Der Millionär stand mit dem Rücken zu mir, unweit der Baustelle. Möglicherweise dachte er, dass die kniehohen Jungpflanzen ihn unsichtbar machen würden. Möglicherweise dachte er auch schon gar nichts mehr. Er hatte ein Handy im Wald gefunden.
„Das ist so wohltuend“, wisperte er.
Risse bildeten sich in den Wohnlandschaften anderer Millionäre, die er betrachtete. Violett glänzende Triebe krochen daraus hervor. Sekunden später war jegliche Bausubstanz überwuchert.
„Was ist das?“, fragte mein Millionär. „Das gefällt mir nicht.“
Feine Wurzeln bahnten sich den Weg von der Handyrückseite zum Waldboden. Die Fläche, in der unsere herabblickenden Gesichter sich spiegelten, wurde ihm entrissen.
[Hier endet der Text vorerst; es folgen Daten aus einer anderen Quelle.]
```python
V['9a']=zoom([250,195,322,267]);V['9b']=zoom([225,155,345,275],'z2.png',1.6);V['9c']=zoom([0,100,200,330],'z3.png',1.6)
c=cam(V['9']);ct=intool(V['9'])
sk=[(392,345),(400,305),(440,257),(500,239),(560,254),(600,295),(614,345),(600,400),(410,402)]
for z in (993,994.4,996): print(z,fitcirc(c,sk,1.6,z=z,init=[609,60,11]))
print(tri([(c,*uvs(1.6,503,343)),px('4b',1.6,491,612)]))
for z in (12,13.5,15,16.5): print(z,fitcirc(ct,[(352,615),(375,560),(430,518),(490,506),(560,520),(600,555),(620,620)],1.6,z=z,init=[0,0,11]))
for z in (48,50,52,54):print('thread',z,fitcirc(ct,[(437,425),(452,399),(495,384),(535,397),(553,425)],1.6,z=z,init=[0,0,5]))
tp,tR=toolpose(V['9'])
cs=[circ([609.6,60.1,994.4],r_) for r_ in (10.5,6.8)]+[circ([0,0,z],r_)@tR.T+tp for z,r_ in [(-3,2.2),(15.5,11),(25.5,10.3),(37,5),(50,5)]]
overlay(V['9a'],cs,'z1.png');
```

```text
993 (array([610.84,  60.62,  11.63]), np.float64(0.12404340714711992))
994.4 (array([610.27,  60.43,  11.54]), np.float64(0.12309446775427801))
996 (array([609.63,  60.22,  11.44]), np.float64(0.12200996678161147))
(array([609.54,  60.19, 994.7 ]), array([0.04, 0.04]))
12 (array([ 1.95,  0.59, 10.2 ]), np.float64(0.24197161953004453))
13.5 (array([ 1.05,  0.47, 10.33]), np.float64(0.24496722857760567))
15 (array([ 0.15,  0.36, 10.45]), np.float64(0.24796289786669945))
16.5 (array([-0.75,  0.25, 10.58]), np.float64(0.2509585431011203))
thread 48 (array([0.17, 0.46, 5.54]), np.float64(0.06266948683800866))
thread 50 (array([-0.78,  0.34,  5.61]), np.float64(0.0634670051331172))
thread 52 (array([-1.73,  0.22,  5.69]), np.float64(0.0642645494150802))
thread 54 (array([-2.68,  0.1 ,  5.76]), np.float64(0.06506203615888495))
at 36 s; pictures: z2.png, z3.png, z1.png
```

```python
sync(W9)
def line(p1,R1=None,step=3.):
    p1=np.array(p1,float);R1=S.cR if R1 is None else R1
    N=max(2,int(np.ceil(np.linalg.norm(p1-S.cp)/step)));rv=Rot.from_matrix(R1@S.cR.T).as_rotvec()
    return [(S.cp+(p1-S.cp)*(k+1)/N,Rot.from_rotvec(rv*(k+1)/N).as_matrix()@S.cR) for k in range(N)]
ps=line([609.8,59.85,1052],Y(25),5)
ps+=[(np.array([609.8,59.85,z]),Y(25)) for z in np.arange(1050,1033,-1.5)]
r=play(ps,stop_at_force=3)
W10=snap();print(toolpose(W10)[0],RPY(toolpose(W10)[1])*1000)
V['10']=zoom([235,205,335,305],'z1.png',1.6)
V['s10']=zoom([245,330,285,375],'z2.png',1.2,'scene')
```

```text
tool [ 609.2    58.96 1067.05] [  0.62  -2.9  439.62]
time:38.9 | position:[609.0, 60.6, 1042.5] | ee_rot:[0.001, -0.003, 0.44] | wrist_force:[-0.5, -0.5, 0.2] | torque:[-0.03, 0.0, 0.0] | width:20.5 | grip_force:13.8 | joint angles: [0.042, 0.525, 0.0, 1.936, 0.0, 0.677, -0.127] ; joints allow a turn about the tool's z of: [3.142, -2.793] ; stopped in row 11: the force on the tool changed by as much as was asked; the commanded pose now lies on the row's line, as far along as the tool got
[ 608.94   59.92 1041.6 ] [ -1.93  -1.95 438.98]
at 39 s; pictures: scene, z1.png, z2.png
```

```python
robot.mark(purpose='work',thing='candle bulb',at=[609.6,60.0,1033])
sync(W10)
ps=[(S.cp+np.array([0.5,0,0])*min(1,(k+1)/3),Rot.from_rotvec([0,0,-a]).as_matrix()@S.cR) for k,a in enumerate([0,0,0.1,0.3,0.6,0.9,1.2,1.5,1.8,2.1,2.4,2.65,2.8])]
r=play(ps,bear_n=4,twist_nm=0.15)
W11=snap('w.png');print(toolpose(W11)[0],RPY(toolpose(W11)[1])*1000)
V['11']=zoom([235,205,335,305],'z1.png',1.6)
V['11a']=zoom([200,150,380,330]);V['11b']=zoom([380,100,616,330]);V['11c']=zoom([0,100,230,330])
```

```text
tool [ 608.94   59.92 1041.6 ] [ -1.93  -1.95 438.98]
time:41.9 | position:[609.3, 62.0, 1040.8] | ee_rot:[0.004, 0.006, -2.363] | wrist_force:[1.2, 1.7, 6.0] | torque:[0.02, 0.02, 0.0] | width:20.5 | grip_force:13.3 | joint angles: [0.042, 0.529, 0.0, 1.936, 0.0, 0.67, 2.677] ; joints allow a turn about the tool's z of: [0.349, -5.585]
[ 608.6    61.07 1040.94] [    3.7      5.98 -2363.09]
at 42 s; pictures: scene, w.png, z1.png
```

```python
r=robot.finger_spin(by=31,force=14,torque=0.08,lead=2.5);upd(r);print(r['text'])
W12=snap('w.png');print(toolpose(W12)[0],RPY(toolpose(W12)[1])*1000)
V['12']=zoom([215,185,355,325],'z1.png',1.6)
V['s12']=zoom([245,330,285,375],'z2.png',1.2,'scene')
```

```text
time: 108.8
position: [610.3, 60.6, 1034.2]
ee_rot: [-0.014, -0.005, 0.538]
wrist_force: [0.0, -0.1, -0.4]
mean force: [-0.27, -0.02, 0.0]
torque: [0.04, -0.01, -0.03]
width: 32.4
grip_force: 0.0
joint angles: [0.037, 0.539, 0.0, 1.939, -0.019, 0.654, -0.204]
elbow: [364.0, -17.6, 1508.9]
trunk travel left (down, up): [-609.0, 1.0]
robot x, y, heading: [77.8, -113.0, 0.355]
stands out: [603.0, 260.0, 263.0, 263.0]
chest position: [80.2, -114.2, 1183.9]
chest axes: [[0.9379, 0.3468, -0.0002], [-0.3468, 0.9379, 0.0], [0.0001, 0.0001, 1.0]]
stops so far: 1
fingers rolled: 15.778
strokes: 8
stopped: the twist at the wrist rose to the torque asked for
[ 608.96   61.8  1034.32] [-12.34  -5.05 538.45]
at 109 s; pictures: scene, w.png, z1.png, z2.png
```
„Ich danke dir für diesen schönen Wanderurlaub“, sagte der Millionär, nachdem ich ihn zurück auf den Asphalt gebracht hatte. Seine Pupillen waren riesig.
„Vielleicht sollten wir uns jetzt langsam auf den Rückweg machen“, sagte ich.
Der Millionär sah mich lange an. In diesem Moment wünschte ich mir, einfach in die schwarzen Löcher seiner Augen hineinstürzen zu können. Aber ich blieb, wo ich war. Mit letzter Kraft deutete er auf den Aktenkoffer: „Eins-sieben-vier.“
Ich stand allein auf dem Gipfel. Beharrlich sah ich die Menschen dort unten in der Skizze des Waldes umherwandeln.
Eins-sieben-vier.
Der Koffer sprang auf. Ich nahm einen Stapel Scheine heraus und streute sie in den Wind. Ich freue mich darauf, wenn gleich der Wind an mir entlangstreicht. Plötzlich war die Luft erfüllt von grünlich schillerndem Papier.
Ein Wanderer hielt inne. Er verfolgte den Weg des Geldes andächtig wie den Weg fallender Blätter. Dann klatschte ihm ein Hunderter aufs Gesicht und verbarg seine Augen.